Rachel B. Reisberg


Rachel B. Reisberg

Rachel B. Reisberg is a partner in Wachtell, Lipton, Rosen & Katz’s Tax Department.   She focuses on the tax aspects of U.S. and cross-border mergers and acquisitions, spin-offs and other dispositions, joint ventures, and financing transactions.

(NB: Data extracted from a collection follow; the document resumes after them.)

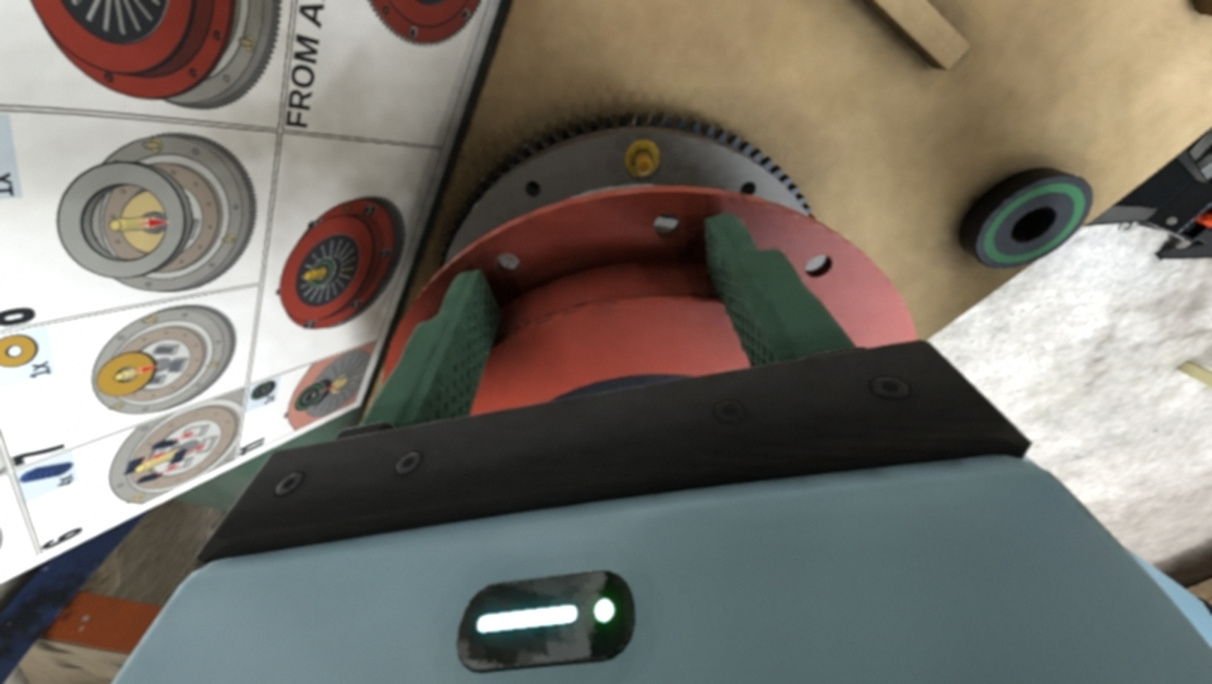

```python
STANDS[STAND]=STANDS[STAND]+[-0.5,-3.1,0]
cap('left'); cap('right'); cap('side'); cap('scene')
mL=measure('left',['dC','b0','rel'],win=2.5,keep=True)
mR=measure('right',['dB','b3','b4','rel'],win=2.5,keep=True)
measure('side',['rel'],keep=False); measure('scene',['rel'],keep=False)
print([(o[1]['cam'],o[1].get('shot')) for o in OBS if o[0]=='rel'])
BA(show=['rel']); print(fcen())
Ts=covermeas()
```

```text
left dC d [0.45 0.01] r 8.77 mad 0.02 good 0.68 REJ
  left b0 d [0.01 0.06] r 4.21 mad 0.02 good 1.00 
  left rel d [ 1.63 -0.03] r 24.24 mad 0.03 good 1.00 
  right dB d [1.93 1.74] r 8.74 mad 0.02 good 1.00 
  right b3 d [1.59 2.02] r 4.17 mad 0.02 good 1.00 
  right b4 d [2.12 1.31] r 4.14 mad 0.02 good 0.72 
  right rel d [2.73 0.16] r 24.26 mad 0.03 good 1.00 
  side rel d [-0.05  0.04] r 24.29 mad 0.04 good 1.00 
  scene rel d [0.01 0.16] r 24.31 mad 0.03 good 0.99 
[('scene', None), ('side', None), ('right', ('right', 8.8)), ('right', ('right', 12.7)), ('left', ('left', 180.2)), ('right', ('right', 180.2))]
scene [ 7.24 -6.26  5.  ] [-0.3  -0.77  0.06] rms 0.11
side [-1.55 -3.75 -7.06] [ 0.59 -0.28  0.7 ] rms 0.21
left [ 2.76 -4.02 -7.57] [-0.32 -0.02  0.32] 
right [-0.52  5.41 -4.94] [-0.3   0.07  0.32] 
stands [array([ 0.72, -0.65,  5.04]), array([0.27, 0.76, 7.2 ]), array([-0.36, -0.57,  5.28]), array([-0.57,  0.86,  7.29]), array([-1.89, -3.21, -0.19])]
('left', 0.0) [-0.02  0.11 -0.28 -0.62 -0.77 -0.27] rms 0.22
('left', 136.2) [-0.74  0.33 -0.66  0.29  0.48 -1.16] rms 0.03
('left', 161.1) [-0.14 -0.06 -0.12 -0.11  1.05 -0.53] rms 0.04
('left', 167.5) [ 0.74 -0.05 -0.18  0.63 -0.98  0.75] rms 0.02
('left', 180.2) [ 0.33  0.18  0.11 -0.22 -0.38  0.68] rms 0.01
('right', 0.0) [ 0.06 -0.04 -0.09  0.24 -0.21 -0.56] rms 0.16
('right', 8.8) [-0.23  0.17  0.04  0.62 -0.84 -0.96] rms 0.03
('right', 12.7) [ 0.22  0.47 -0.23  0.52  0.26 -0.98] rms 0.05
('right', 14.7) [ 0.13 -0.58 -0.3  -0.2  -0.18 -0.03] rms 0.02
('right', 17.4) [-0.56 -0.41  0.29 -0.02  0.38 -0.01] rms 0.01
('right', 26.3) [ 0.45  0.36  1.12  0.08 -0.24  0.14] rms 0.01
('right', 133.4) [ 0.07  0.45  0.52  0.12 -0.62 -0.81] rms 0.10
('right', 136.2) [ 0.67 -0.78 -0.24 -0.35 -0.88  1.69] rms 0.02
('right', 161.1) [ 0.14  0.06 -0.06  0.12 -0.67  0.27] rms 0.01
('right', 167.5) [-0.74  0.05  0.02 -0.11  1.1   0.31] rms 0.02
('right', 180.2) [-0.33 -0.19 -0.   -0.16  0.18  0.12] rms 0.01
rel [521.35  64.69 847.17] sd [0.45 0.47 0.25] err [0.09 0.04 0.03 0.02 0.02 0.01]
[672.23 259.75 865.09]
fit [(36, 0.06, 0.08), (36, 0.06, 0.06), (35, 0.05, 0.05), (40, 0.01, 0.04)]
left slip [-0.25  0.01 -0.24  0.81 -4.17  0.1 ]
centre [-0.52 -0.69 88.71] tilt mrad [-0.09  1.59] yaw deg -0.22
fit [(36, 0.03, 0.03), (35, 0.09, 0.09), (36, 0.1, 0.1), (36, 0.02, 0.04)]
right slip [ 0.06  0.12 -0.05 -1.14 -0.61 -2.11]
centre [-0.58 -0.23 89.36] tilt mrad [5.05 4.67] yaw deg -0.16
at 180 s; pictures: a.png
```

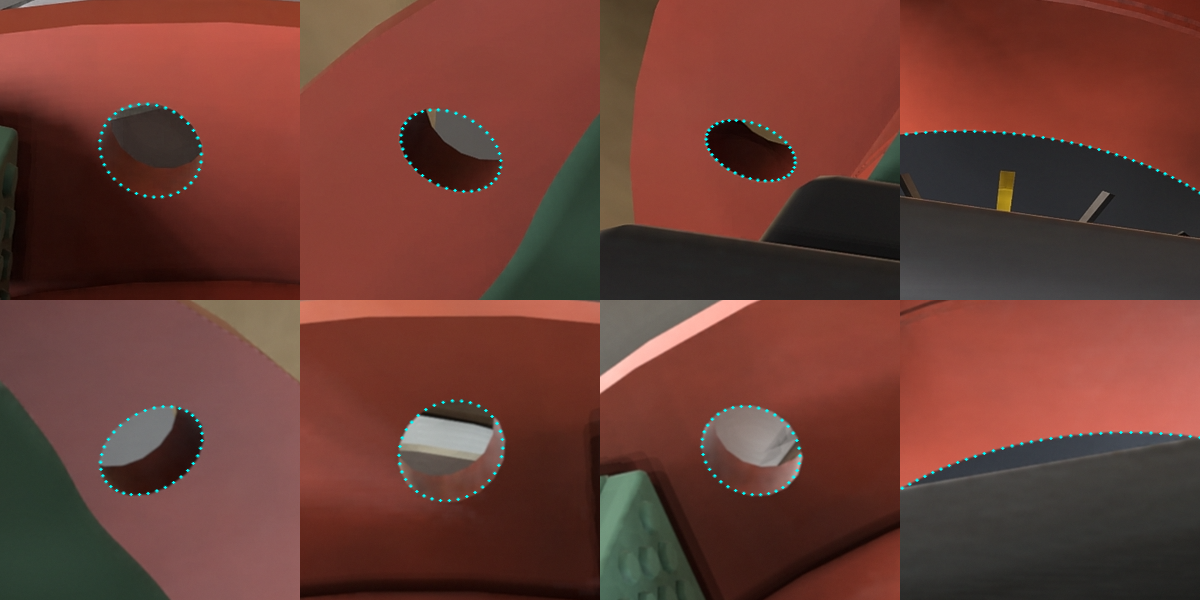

Among other matters, Ms. Reisberg has represented:

  • NuStar Energy L.P. in its pending $7.3 billion all-equity sale to Sunoco LP
  • eBay in the $9.2 billion acquisition of its Classified business by Adevinta ASA, its $2.25 billion sale of shares of Adevinta ASA to Permira, and its pending sale and exchange of shares of Adevinta ASA as part of the acquisition of Adevinta ASA by a consortium led by Permira and Blackstone, the $3.8 billion sale of a majority of its Korean businesses to Emart, the sale of StubHub to viagogo for $4.06 billion, and the separation of eBay and PayPal into two public companies
  • PENN Entertainment in its exclusive strategic alliance with ESPN for U.S. online sports betting, its $2 billion acquisition of Score Media and Gaming, its $2.8 billion acquisition of Pinnacle Entertainment, and its separation of its gaming properties into a publicly-traded REIT
  • Public Storage in its $2.2 billion acquisition of Simply Self Storage from Blackstone Real Estate Income Trust
  • Nielsen in its $16 billion acquisition by a consortium led by Evergreen Coast Capital, an affiliate of Elliott, and Brookfield and in the $2.7 billion sale of its Global Connect business to Advent International
  • IAC/InterActiveCorp in its spin-off of its Vimeo business and in its separation of Match Group from its remaining businesses
  • Marathon Petroleum Corporation in the $21 billion acquisition of its Speedway business by 7-Eleven
  • Varian Medical Systems in its $16.4 billion sale to Siemens Healthineers and in the spin-off of its Imaging Components business
  • ConocoPhillips in its $13 billion all-stock acquisition of Concho Resources and in the $22 billion spin-off of its refining & marketing businesses, Phillips 66
  • United Technologies in its separation into three independent public companies, forming Otis Worldwide Corp. and Carrier Global Corporation, and in its $147 billion merger of equals of its Aerospace business with Raytheon Company, forming Raytheon Technologies Corporation
  • New York Media in its sale to Vox Media
  • Broadcom in its $10.7 billion acquisition of Symantec’s Enterprise Security business and in its $18.9 billion all-cash acquisition of CA Technologies
  • Publicis Groupe in its $4.4 billion acquisition of Alliance Data’s Epsilon business
  • Michael Kors Holdings Limited (now renamed Capri Holdings Limited) in its €1.83 billion acquisition of Gianni Versace S.p.A.
  • Energen in its $9.2 billion all-stock merger with Diamondback Energy
  • C. R. Bard in its $24 billion sale to Becton Dickinson
  • FMC in its acquisition of DuPont’s Crop Protection business in exchange for FMC’s Health and Nutrition business and $1.2 billion in cash
  • Whole Foods Market in its $13.7 billion acquisition by Amazon.com
  • Regency Centers in its $15.6 billion merger with Equity One
  • Cousins Properties in its merger with Parkway Properties and simultaneous spin-off of their combined Houston assets, creating two publicly-traded REITs with a combined gross asset value of $7 billion
  • Gaming and Leisure Properties in its $5.1 billion acquisition of Pinnacle Entertainment’s real estate assets
  • Coventry Health Care in its $7.3 billion sale to Aetna
  • Cooper Industries plc in its $11.8 billion combination with Eaton Corporation

Ms. Reisberg received a B.S. in accounting and a B.S. in finance, each cum laude, from the University of Maryland in 2006.  Ms. Reisberg received a J.D., cum laude, from Harvard Law School in 2010 where she served as executive technical editor of the Journal on Legislation.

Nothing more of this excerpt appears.